Kisah Penderita Sakit Jiwa yang Dapat Nobel
Minggu, 16 Juli 2017 18:00 WIBOleh Muliyanto
Oleh Muliyanto
Paqra jenius seringkali nampak aneh di tengah masyarakat. Mereka kesannya malah seperti tidak waras. Dan memang ada yang bilang bahwa kejeniusan dengan ketidakwarasan itu bedanya tipis. Contohnya adalah si jenius Einstein yang tidak diterima di sekolah umum karena dianggap tidak waras dan bodoh. Namun kita tahu si jenius itu sekarang bagaimana. Selain Einstein adalah Thomas Alfa Edison yang nasibnya hampir sama.
Untuk membuat Anda lebih percaya, bacalah buku ini; A Beautiful Mind karya Sylvia Nasar.
Buku ini membentangkan kisah nyata seorang genius penerima nobel yang menderita sakit jiwa. Buku yang pernah difilmkan dengan judul yang sama ini bercerita tentang seorang genius matematika Amerika Serikat yang menemukan prinsip matematika, yang disebut dengan kesetimbangan Nash-yang sangat penting untuk teori permainan atau game theory.
Membaca lembar demi lembar tulisan di buku ini menimbulkan rasa iba dan takjub sekaligus.
Nash adalah seorang mahasiswa pasca sarjana yang cemerlang sekaligus eksentrik di Universitas Princeton. Di usia 20-an tahun Nash menemukan prinsip matematika yang menjadi dasar teori permainan. Namun karirnya yang cemerlang hancur ketika ia didiagnosis penyakit skizofrenia di usia 31 tahun. Kesehatan Nash semakin menurun di usianya yang ke 60 tahun. Ketika keberadaannya nyaris terlupakan sebuah keajaiban terjadi, yaitu: kesembuhan yang tak disangka-sangka dan pada saat yang bersamaan panitia nobel memutuskan memberi penghargaan atas prestasi yang gemilang di masa lampau, sebuah penghargaan yang pernah diimpikan Nash semasa muda.
Membaca buku ini menghanyutkan kita, pembaca, pada perasaan kesepian dan keterasingan yang dirasakan sang tokoh.

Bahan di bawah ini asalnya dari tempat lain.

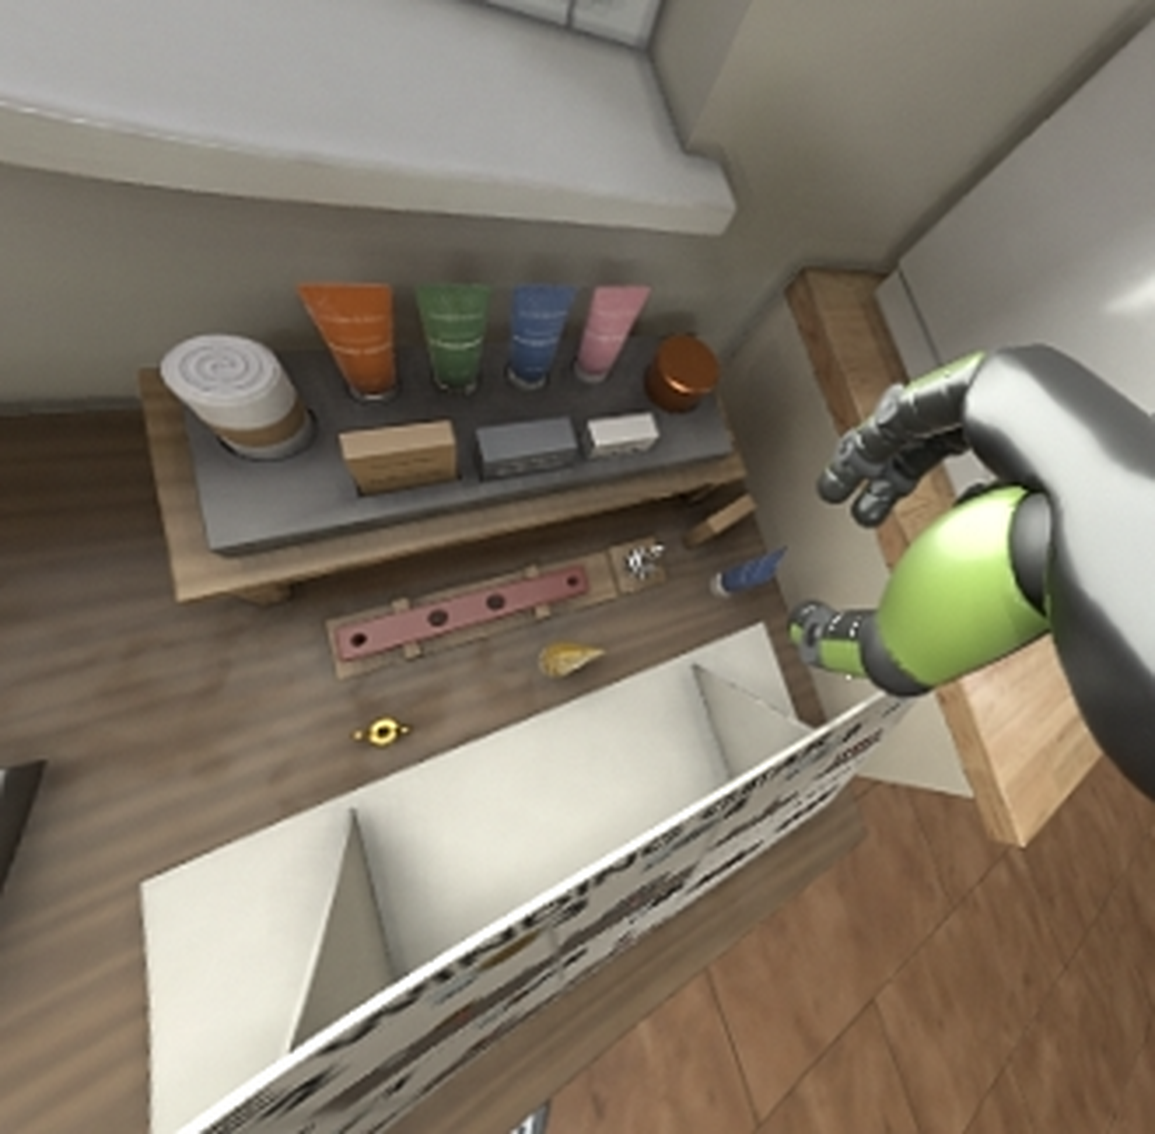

Pada buku ini juga sedikit disinggung beberapa tokoh-tokoh genius lainnya yang mengalami sakit serupa. Disebutkan bahwa kebanyakan mereka yang terkena skizofrenia adalah salah satunya, orang-orang yang mempunyai IQ tinggi. Membuat saya bertanya “Apakah mereka yang dilahirkan dengan otak cemerlang rentan terhadap penyakit kejiwaan?”
Entahlah. Saya tak bisa menjawabnya. Yang pasti mari kita hidup dengan sederhana dan tahu diri. Tidak perlu memaksakan. Tidak perlu serius-serius amat. Kita harus tahu kapan harus serius dan kapan harus santai. Ada porsinya sendirei-sendiri. Buku ini saya sarankan untuk Anda baca.